Ginger Chilli chutney - Inji Puli
Author: 
Recipe type: Main
Cuisine: Indian
Prep time: 
Cook time: 
Total time: 
Serves: 1 cup
 
Ingredients
  • Oil – 3 tbsp (preferably gingelly oil)
  • Mustard seeds – 1 tsp
  • Methi/fenugreek seeds – blended – 1 tsp
  • Urad – 1 tbsp
  • Curry leaves – 2 sprigs
  • Asafetida/hing – 2 tsp
  • Ginger – 2 cups, chopped finely (FINELY)
  • Green chilli – 1 cup, chopped finely
  • Turmeric powder – 1 tsp
  • Salt – 2 tbsp (change it as per your taste)
  • Tamarind extract – ½ lemon size soaked in ¾ cup of water
  • Powdered Jaggery - 1 tbsp
Instructions
  1. Wash, peel of the skin and chop ginger finely. Chop the green chilli finely without edges. Soak tamarind in ¾ cup of water and set aside.
  2. Take a pan with gingelly oil (3 tbsp., do not compromise) in medium heat, add some mustard seeds, wait you hear pop sound (cracks), and then add the urad dal, wait till it changes color to brown, add curry leaves and asafetida.
  3. Then add ginger and green chillies and fry till nicely browned. It will shrink. This might take around 10 minutes. Filter and add the tamarind water with required salt.
  4. Allow it to boil for another 5 minutes till the raw smell leaves.
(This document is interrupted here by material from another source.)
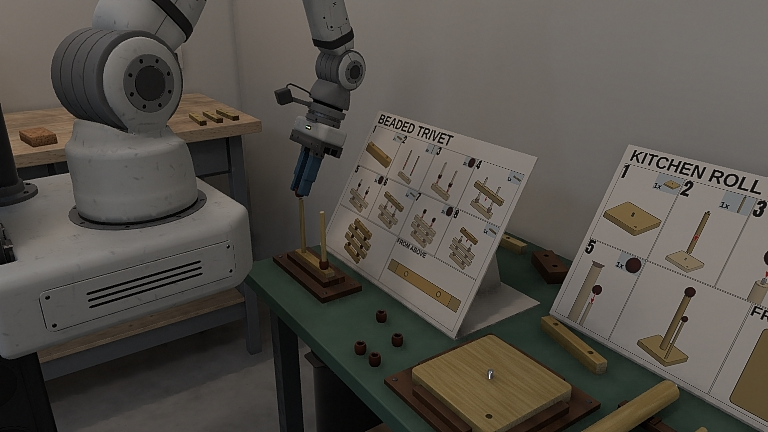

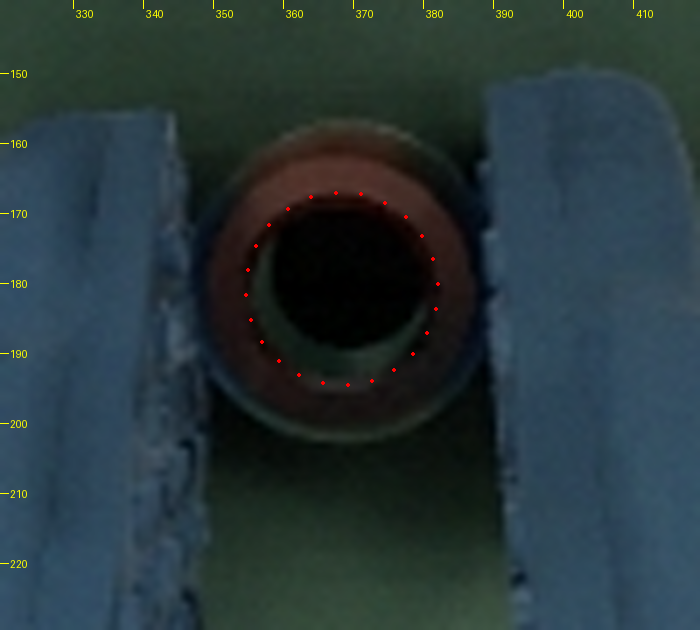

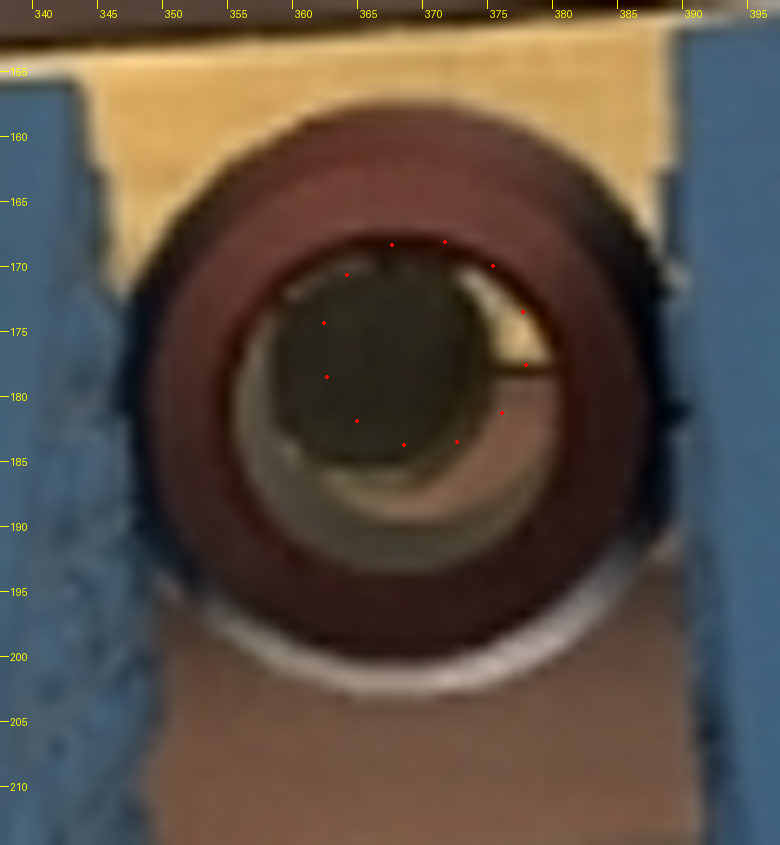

Then lower the heat and let it get just mixed, sautéed, thicken and ooze out some oil.
  5. Add powdered jaggery, fenugreek powder and let it boil for another 2 minutes and switch off.
  6. Cool and store in a glass bottle for 2-3 weeks. Use clean spoon every time
Notes
1. DO not compromise on oil, it helps for storage and not spoil easily.
2. The ginger and green chilles need to be chopped finely.